The community of Manjushri Institute wished to save their building, Conishead Priory, from being sold to make funds available for suspect business dealings in Hong Kong.(This needs to be clarified, as it is just an allegation). This meant they needed to separate from the FPMT. On the other hand, they wished Lama Yeshe to stay as their Spiritual Director. After continual discussions on how to solve the problem, also involving two representatives from the Dalai Lama, the Institute’s managers – then called the ‘Priory Group’ – decided to take steps to separate Manjushri Institute from FPMT.

There were three main reasons for doing this:

1) FPMT managers had committed serious illegal actions, which was public knowledge among many people at Dharma centres;(this needs to be clarified, as it is just an allegation as it stands)

2) FPMT managers wanted to sell Manjushri Institute’s building; and

3) Although, according to its constitution, legally everything at the centre belonged only to four people, in reality all the work of developing the centre was being done by the community, and not these four.

Eventually, a legally binding agreement was made, which was signed by the FPMT’s representatives, Geshe Kelsang, the Priory Group and the community representatives.

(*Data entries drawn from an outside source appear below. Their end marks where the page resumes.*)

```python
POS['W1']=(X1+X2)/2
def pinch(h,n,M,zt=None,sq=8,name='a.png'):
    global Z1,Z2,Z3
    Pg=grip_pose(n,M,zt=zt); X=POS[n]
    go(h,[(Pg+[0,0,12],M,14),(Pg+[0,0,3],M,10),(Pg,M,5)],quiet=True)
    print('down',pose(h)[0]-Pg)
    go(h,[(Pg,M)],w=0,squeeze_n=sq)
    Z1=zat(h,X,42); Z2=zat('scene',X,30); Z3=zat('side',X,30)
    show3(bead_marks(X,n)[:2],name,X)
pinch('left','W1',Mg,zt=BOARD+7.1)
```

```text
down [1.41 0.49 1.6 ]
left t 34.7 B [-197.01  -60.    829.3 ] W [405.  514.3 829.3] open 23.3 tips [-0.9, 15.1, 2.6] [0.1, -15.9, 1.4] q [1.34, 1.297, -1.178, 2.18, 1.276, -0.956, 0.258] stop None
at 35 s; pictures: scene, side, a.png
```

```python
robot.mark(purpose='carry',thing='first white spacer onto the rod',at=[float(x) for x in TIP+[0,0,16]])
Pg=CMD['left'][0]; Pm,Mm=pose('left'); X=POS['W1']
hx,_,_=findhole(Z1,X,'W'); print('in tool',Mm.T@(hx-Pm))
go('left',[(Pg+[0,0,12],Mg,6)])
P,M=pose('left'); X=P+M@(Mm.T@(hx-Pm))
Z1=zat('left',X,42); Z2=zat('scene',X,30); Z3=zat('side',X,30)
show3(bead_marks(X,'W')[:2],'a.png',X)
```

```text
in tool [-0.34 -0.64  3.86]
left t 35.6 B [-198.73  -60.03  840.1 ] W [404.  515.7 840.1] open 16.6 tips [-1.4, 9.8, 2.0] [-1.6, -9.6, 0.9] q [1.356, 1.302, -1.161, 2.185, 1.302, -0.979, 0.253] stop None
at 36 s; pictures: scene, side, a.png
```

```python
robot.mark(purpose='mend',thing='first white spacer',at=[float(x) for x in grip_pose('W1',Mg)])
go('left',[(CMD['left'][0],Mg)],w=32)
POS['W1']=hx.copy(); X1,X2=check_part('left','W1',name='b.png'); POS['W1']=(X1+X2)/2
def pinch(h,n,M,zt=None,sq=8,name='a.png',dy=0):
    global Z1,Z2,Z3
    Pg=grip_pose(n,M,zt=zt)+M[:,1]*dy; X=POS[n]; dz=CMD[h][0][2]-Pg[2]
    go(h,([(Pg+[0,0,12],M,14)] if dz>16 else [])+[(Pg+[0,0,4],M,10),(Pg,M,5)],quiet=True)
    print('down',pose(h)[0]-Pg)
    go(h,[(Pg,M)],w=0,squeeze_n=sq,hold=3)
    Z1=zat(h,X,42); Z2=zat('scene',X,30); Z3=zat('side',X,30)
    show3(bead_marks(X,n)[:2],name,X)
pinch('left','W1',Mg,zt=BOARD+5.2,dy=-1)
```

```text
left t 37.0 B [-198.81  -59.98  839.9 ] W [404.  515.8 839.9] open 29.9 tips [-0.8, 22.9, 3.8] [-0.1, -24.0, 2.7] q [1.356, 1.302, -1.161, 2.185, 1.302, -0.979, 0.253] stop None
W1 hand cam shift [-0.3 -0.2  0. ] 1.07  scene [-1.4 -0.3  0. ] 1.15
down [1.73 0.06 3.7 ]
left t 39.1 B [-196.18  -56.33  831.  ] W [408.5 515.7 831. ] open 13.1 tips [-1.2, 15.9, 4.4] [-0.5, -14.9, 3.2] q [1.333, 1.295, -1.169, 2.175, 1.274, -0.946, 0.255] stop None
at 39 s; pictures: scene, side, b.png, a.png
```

One part of the agreement was to confirm that Lama Yeshe was the Spiritual Director of Manjushri Centre.

== Establishment of the NKT-IKBU ==
Geshe Kelsang made a 3-year retreat from 1987 to 1990 in Dumfries, Scotland and asked Geshe Losang Pende from Ganden Shartse monastery to lead the General Programme in his absence, whilst Geshe Konchog Tsewang continued to teach the Geshe Studies Programme at Conishead Priory (Manjushri Institute). Different Lamas, including Lama Zopa Rinpoche, were still invited. Especially the visit of Lama Zopa Rinpoche in 1988 "is significant, indicating the ongoing devotion of the students to this lama and their desire to leave the negativity of the schism with the FPMT in the past." In 1988 and 1990 the uncle of Geshe Kelsang, Ven. Choyang Duldzin Kuten Lama - the oracle of Dorje Shugden - also visited Manjushri Institute. Before that time Song Rinpoche, Geshe Lhundup Sopa, Geshe Rabten, as well as other lamas such as Ajahn Sumedho and Thich Nhat Hanh have taught at Manjushri Institute.

During Geshe Kelsang's period of retreat he wrote five books and established the foundations of the New Kadampa Tradition. Kay states: "The first major development that took place during Geshe Kelsang's retreat was the introduction of the 'Teacher Training Programme' (TTP) at the Manjushri Institute."

In 1990 the Geshe Studies Programme at Manjushri Institute was cancelled, as it had been in most of the other FPMT Centres where it had been established. According to Cozort, "No one, to my knowledge, ever completed the FPMT Geshe Studies Programme. The program never ran its full course in any of the Centres where it was taught."

In 1991, Manjushri Institute was dissolved and its assets turned over to a new corporation, Manjushri Mahayana Buddhist Centre, located on the same premises at Conishead Priory. The centre was later renamed Manjushri Kadampa Meditation Centre, which is still active as the "Mother Centre" of the NKT-IKBU.